“But, what things were gain to me, those I counted loss for Christ.  Yea, doubtless, and I count all things but loss for the excellency of the knowledge of Christ Jesus my Lord. . .forgetting those things which are behind and reaching forth unto those things which are before.”

Philippians 3:8a, 13b

When we know where we want/need to be, getting there is a matter of intentionality and increments.

Decide.  Commit.  Succeed.

Those three, simple words are the “keys to success” for a popular exercise program.  They sum up in a succinct way the steps needed to change your physical fitness, strength, weight, etc.:  Decide that you want to change.  Commit to the exercise and diet plans.  And, succeed.

Sounds simple, doesn’t it?

Yes, incredibly so.

But, what’s the problem?

It’s called “will power”—or, a less offensive way of saying it is “want to,” i.e., “how badly do you want to change?”

After meeting the Risen Lord on the Road to Damascus, the Apostle Paul realized he’d been traveling down the Road of Religiosity, not God-given Righteousness, and something had to give if he was going to follow Christ.

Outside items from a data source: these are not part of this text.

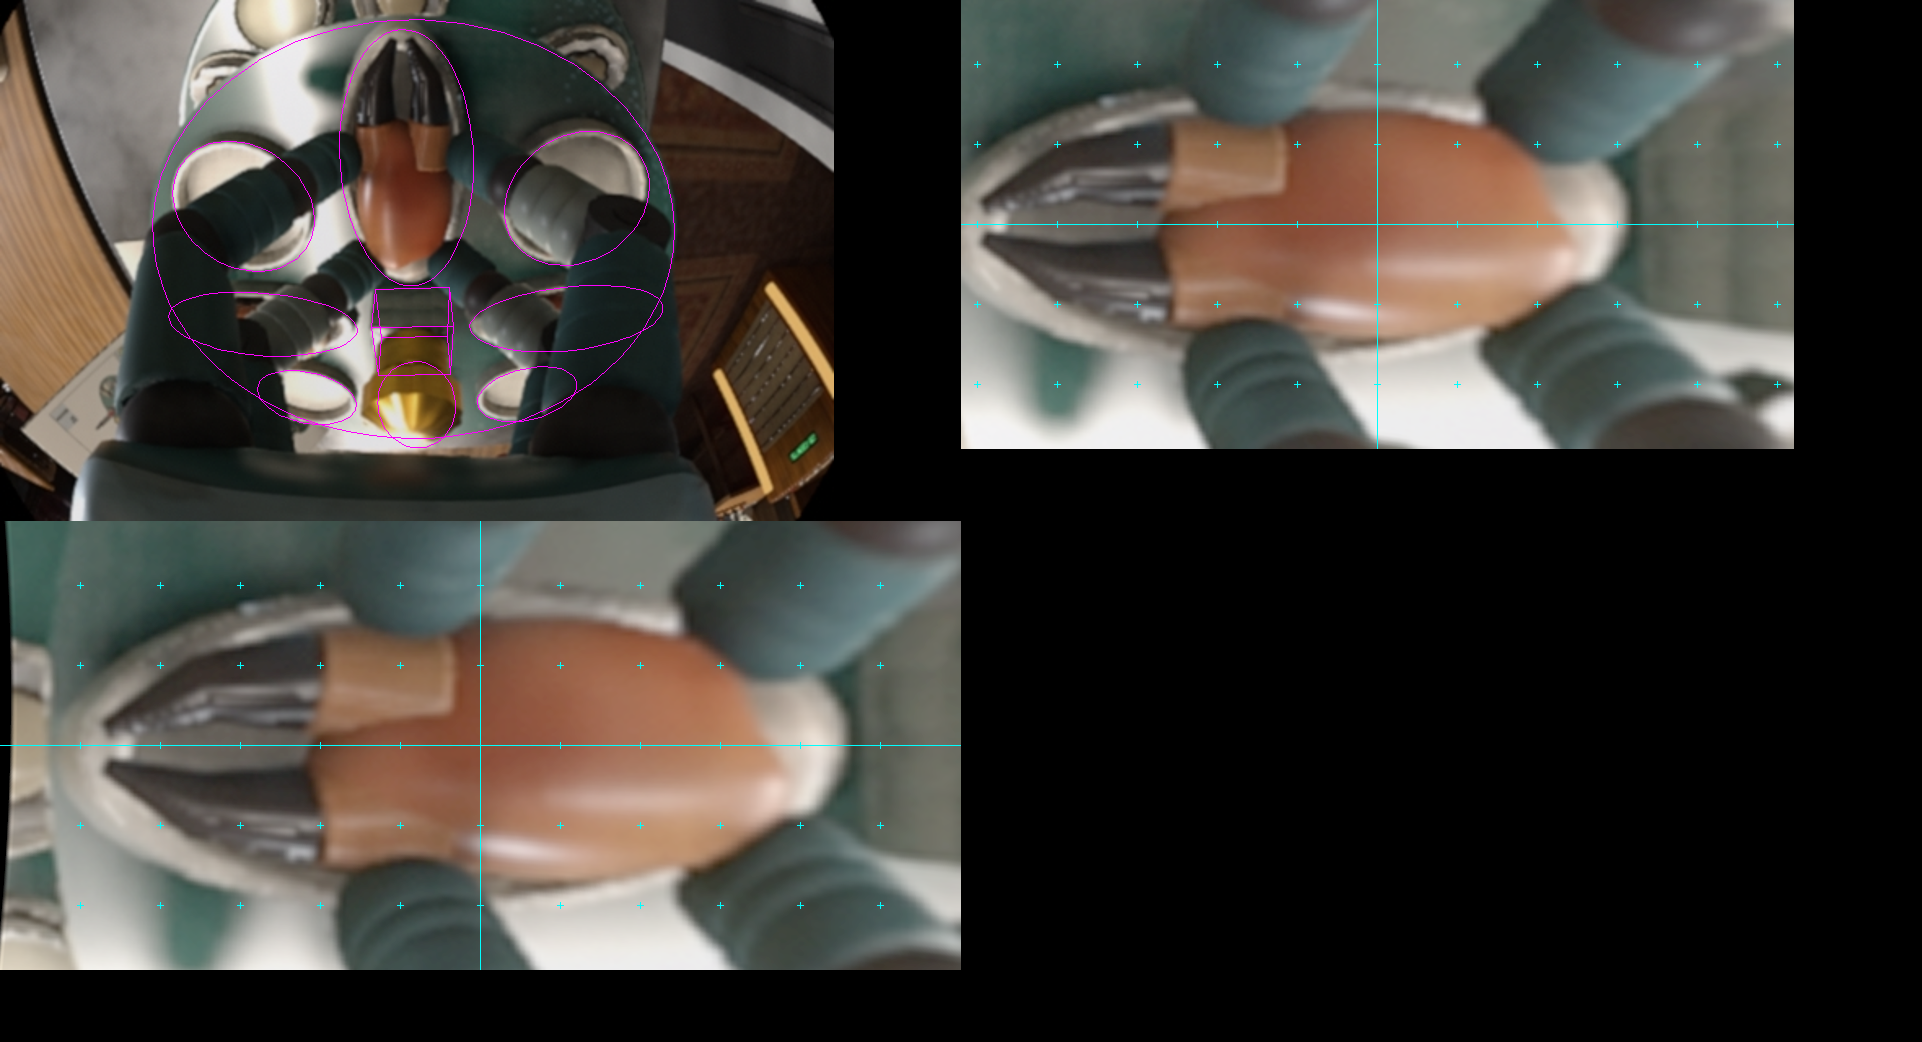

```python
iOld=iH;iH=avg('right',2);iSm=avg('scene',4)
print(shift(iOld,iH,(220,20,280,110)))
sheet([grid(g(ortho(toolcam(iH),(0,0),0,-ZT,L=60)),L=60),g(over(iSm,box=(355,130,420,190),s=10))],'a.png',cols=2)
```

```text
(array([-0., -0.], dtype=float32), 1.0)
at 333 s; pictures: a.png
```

Such changes are not easy. . .especially when you’re “somebody” as Paul was in the Jewish community.  He had his Ph.d in Pharisaism. . . was a graduate of Gamaliel’s elite theological academy. . .had the right blood-line pedigree. . .and prided himself on being more zealous “for the faith” than his counterparts (Phil. 3:3-6).

But, something was missing.

And, that “something” turned out to be Someone.

Thus, he reached as “crisis of faith” where he had to decide if he truly wanted to follow Christ or stay where he was.  Changing would be costly.  And, it certainly meant moving out of his comfort zone.

Yet, he determined “knowing Christ and the power of His resurrection, the fellowship of His sufferings and being made conformable to His death” (v.10) was better than all of men’s applause, approval and accolades (vv.7-8).

So, he “decided. . .committed. . .and succeeded.”

He focused on one thing (“the excellency of knowing Christ”), intentionally committed to “reaching forth and pressing toward” (vv.13b-14) by purposely “forgetting those things which are behind.”

Focus and forgetfulness always go together, Pilgrim.  We can’t go with God and stay where we are.  And, we certainly can’t plow a straight row when we’re looking backwards (Lk. 9:62).  May the Holy Spirit help us today to make Him #1 in everything (Mt. 6:33) and then make what changes are necessary to succeed. . .step-by-step. . .day-by-day.